You never print in B&W? I find that the quality of the B&W profiles that ImagePrint has is superior to what I can create, no matter how hard I try. And as the B&W prints in ImagePrint don't use any of the yellow ink, they will last a lot longer than a B&W print made with a colour profile or with Epson's ABW option.

Phil most likely has an HP Z3200 printer too given his other messages in the forum. ImagePrint does not support that printer. On the other hand the combination of Qimage Ultimate + the HP Z3200 is made in heaven; the spectrometer aboard the printer keeps any media calibration up to date and delivers custom profiles for third party media, Qimage Ultimate does the right job in up and down resampling + smart print sharpening and way more. IP does not have that many features. HP documents on using third party media are nice too. The quad ink B&W matte prints of the HP Z's driver B&W mode are one of a kind within OEM solutions and can be enhanced with QTR B&W profiling if needed.

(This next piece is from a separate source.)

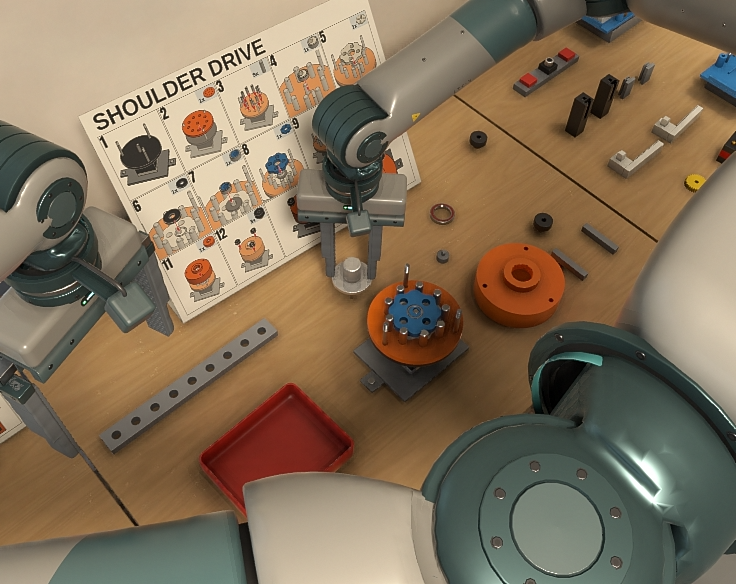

The total substitution of composite grey mixes by grey ink mixes has been aboard the Z driver/firmware from day one, 2006, both for color and B&W driver modes. That novelty must have been the inspiration in 2012 for the ImagePrint engineers to create a similar black generation in today's ImagePrint so the Epson inks can deliver a better light resistance in prints than possible with the Epson drivers. The Epson ink set still lacks a decent light resistant yellow ink though and the grey inks need some color inks to be neutralised where the HP grey inks up to the PK are neutral themselves.

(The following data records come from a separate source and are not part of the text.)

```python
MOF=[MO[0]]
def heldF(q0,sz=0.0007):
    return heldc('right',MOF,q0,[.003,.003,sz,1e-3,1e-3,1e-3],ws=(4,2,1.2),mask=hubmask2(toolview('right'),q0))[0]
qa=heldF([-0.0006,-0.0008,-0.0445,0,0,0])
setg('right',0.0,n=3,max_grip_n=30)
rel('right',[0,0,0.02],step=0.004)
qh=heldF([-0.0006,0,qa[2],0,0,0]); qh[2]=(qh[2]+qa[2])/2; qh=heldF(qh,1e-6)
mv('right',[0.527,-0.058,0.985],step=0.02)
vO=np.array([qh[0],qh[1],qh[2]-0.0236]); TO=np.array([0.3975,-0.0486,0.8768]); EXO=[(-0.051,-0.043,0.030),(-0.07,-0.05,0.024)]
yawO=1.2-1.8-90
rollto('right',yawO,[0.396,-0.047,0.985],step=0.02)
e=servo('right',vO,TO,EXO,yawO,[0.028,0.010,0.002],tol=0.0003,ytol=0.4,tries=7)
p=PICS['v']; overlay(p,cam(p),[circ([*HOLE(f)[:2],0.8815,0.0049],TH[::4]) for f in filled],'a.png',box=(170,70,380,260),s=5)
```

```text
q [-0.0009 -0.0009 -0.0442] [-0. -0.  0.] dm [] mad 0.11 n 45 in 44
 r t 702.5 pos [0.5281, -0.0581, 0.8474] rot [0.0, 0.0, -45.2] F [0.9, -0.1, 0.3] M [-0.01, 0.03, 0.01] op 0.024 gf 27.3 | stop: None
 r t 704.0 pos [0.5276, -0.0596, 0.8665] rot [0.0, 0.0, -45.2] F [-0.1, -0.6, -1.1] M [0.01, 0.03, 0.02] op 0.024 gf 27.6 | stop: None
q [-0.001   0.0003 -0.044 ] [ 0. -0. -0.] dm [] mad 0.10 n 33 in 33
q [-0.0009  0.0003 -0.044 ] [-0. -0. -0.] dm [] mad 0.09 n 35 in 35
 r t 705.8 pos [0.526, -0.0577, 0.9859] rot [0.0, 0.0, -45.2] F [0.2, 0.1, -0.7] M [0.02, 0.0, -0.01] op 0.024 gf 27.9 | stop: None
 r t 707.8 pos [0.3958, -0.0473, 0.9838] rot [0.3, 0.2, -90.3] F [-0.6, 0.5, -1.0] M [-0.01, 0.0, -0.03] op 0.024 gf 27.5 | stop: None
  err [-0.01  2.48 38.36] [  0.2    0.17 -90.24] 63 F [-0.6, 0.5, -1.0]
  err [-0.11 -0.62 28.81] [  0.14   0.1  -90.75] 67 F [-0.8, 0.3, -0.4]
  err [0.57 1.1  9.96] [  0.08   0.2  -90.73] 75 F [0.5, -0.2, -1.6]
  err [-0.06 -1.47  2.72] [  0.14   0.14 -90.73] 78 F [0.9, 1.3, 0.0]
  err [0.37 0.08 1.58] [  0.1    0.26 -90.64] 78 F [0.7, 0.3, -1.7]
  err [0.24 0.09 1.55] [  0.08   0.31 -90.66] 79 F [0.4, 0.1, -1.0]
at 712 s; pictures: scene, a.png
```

http://www.luminous-landscape.com/essays/the_weakest_link.shtml

The HP ink mixing is a bit more nifty than I describe it here. Mark McCormick has mentioned the compensation of the grey ink's warming up in time with a synchroneity in cyan ink color shifting. If I recall it correctly.

To profile other brand printers with the Z's spectrometer one has to check the ability of the HP Color Center or APS software for that task. I have done it for some customers with other printer models.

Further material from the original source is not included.